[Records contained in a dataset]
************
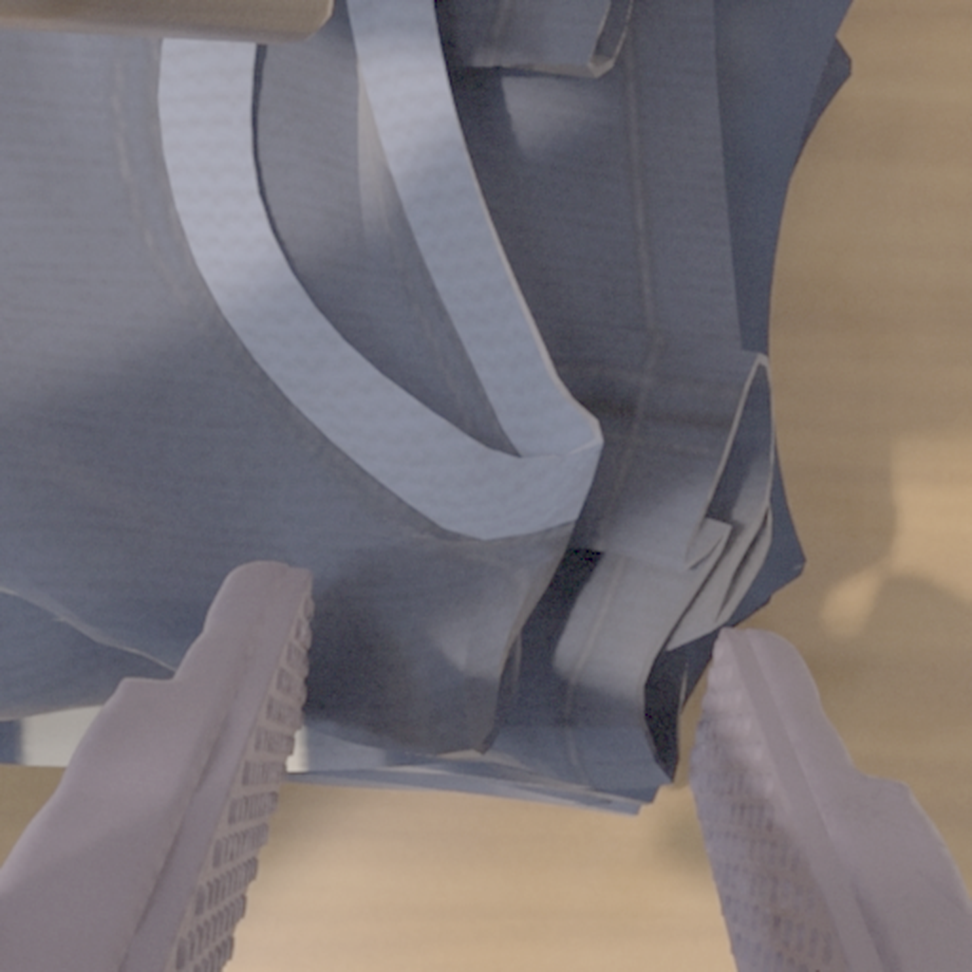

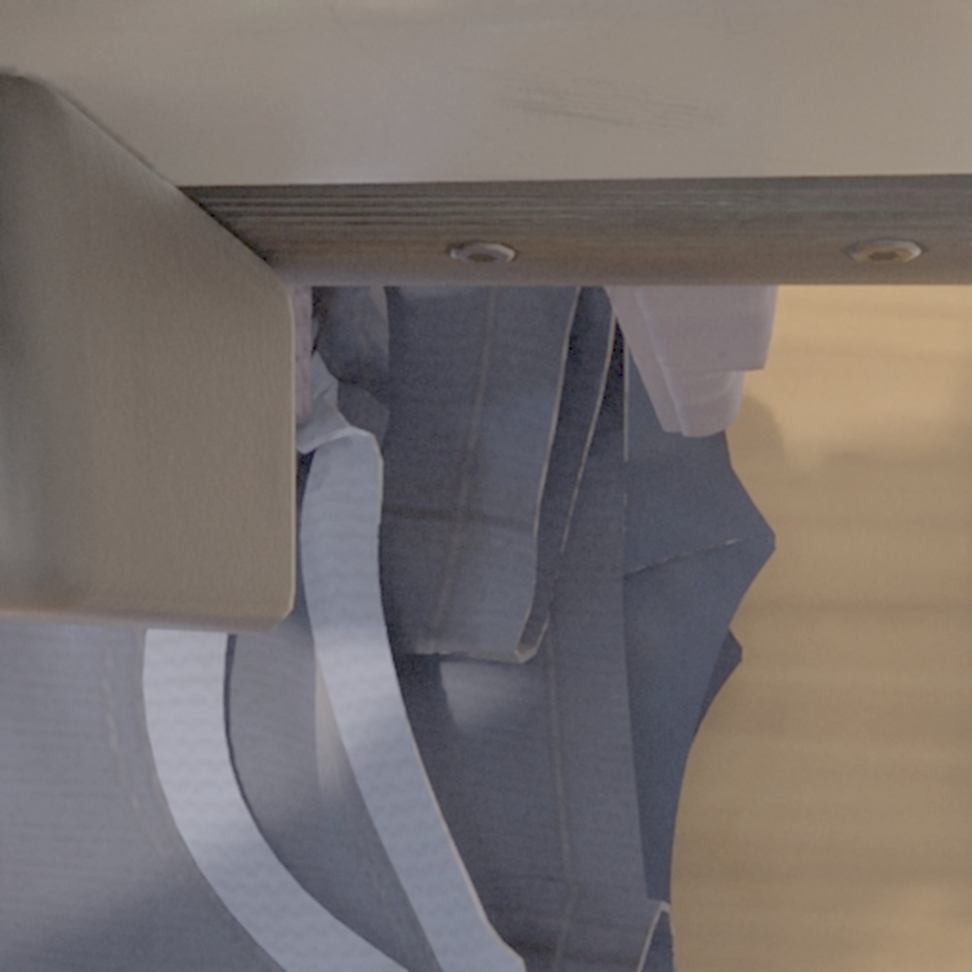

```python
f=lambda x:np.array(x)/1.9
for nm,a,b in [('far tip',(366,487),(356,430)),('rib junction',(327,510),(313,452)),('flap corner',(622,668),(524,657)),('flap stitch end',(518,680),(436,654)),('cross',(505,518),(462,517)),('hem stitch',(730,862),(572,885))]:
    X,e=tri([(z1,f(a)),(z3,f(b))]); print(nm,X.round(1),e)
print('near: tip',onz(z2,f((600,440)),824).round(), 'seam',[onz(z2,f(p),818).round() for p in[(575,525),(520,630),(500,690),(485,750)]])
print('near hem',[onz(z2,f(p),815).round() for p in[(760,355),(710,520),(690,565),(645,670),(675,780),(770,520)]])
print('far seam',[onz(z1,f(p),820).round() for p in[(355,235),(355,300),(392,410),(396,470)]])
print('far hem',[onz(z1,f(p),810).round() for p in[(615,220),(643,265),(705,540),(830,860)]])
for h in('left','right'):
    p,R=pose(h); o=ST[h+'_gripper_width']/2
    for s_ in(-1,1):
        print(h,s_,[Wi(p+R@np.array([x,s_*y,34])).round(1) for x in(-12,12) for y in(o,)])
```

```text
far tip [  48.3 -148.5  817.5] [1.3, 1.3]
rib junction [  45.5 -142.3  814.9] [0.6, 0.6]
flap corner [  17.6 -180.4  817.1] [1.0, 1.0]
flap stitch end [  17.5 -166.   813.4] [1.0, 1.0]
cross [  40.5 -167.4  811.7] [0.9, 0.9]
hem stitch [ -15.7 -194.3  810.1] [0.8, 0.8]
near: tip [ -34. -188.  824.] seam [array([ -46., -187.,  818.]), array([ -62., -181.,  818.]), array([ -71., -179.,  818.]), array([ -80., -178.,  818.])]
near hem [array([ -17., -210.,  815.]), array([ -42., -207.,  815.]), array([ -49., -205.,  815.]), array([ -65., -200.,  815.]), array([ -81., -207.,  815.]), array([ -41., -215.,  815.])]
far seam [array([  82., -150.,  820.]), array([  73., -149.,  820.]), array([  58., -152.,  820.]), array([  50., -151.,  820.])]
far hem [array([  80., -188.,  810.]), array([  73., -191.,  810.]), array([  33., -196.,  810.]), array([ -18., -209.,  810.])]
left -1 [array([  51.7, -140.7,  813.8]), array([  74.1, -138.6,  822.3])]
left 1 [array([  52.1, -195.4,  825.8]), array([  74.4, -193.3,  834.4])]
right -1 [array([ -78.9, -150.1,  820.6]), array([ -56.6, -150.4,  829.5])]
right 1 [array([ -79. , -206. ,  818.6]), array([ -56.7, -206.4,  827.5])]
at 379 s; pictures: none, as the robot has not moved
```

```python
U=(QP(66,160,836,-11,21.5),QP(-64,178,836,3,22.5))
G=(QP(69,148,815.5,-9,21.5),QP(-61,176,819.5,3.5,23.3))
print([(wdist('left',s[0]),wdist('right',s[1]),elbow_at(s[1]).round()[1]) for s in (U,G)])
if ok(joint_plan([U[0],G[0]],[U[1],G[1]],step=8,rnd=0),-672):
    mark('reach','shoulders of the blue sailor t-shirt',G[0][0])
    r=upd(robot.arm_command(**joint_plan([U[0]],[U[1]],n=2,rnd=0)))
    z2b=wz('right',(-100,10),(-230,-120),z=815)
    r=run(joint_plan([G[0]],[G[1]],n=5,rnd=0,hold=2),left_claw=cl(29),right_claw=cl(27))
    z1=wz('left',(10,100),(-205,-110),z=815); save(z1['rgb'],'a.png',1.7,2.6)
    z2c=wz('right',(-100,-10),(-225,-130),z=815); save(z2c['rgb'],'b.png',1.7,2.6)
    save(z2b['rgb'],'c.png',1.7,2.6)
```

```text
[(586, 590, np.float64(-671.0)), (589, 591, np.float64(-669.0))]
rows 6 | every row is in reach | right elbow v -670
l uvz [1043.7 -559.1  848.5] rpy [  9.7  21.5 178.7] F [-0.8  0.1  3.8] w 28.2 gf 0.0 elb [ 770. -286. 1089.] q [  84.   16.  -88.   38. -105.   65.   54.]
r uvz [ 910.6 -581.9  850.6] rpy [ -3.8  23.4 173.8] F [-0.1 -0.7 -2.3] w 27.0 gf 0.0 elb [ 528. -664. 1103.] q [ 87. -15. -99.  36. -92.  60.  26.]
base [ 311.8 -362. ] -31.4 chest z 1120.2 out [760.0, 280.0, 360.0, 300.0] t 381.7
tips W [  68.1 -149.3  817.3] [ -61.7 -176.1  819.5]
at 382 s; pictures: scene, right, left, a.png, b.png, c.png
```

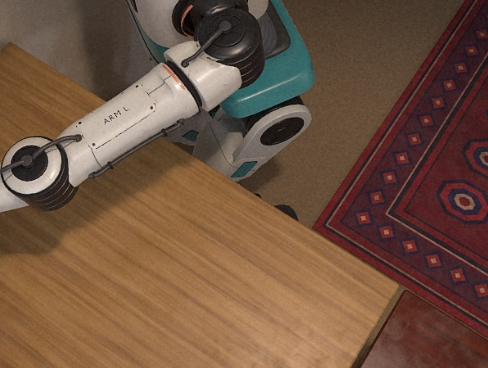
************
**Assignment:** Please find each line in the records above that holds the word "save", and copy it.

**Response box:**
    z1=wz('left',(10,100),(-205,-110),z=815); save(z1['rgb'],'a.png',1.7,2.6)
    z2c=wz('right',(-100,-10),(-225,-130),z=815); save(z2c['rgb'],'b.png',1.7,2.6)
    save(z2b['rgb'],'c.png',1.7,2.6)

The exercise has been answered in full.